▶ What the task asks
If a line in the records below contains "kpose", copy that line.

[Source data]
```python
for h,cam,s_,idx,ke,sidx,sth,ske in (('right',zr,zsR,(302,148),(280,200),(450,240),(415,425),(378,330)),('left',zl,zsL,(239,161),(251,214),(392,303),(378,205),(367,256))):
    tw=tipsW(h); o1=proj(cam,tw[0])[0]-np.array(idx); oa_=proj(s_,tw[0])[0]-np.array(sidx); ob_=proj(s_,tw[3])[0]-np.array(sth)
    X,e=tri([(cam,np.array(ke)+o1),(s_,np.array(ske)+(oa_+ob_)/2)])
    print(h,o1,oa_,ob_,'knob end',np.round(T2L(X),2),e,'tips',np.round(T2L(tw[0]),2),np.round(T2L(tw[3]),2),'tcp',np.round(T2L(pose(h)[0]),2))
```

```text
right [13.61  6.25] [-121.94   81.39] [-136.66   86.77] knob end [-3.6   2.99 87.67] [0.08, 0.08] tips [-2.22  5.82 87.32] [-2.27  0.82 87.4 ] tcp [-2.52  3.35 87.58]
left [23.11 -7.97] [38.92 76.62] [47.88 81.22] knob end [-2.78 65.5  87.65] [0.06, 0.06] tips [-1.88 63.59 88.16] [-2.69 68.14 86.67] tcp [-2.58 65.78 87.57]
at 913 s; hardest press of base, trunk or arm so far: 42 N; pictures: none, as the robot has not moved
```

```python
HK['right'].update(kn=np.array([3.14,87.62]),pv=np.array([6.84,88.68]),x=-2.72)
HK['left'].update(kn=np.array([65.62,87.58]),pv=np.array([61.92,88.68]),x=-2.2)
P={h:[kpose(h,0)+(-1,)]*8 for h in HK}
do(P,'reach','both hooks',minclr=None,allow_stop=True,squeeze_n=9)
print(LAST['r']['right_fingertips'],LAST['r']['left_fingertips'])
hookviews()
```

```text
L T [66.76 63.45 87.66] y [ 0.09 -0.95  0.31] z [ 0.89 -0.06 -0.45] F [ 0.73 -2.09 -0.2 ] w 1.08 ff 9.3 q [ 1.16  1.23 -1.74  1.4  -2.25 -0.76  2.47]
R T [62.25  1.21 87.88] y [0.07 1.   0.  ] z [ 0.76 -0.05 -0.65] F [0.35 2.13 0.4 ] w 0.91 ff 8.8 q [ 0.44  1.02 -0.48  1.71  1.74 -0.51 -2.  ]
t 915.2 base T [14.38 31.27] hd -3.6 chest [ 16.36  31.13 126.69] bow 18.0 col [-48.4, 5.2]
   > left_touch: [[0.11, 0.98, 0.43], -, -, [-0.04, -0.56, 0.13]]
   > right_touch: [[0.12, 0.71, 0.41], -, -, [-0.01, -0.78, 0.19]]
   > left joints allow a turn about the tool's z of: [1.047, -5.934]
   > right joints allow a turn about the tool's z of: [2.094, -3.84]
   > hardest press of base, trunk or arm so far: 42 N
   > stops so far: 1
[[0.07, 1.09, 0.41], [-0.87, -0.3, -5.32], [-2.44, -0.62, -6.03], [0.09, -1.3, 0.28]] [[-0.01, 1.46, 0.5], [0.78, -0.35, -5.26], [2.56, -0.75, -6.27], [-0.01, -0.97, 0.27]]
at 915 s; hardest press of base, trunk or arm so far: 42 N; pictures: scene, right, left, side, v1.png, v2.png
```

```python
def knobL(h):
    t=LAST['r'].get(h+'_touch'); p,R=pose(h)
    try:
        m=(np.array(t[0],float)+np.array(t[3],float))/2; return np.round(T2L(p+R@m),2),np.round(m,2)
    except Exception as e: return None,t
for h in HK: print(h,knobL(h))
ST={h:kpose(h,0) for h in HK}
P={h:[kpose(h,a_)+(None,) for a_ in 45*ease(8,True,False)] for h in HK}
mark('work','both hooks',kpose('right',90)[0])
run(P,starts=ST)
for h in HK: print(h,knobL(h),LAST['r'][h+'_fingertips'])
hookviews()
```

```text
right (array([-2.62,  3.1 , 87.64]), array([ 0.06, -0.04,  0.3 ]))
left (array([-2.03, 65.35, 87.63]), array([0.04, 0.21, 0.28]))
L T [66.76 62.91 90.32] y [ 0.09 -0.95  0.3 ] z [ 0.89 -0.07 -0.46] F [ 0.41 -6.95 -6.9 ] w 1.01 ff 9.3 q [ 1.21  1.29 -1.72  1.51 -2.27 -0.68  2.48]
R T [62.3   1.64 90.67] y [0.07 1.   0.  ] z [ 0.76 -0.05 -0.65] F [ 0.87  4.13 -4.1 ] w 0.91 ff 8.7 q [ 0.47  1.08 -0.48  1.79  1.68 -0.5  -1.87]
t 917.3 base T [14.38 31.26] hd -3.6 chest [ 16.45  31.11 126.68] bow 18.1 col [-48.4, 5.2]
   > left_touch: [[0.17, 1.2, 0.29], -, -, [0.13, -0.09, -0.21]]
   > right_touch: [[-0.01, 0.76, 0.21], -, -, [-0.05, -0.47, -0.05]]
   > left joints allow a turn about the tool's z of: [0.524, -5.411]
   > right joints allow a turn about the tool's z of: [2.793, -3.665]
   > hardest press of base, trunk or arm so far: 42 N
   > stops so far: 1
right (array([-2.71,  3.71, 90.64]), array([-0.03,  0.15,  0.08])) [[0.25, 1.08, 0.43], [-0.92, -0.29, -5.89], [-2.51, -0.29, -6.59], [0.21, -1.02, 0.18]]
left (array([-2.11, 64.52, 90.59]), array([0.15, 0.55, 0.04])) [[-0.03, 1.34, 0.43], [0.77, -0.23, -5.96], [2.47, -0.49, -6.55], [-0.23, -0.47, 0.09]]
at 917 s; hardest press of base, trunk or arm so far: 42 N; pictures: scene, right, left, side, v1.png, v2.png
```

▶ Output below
P={h:[kpose(h,0)+(-1,)]*8 for h in HK}
ST={h:kpose(h,0) for h in HK}
P={h:[kpose(h,a_)+(None,) for a_ in 45*ease(8,True,False)] for h in HK}
mark('work','both hooks',kpose('right',90)[0])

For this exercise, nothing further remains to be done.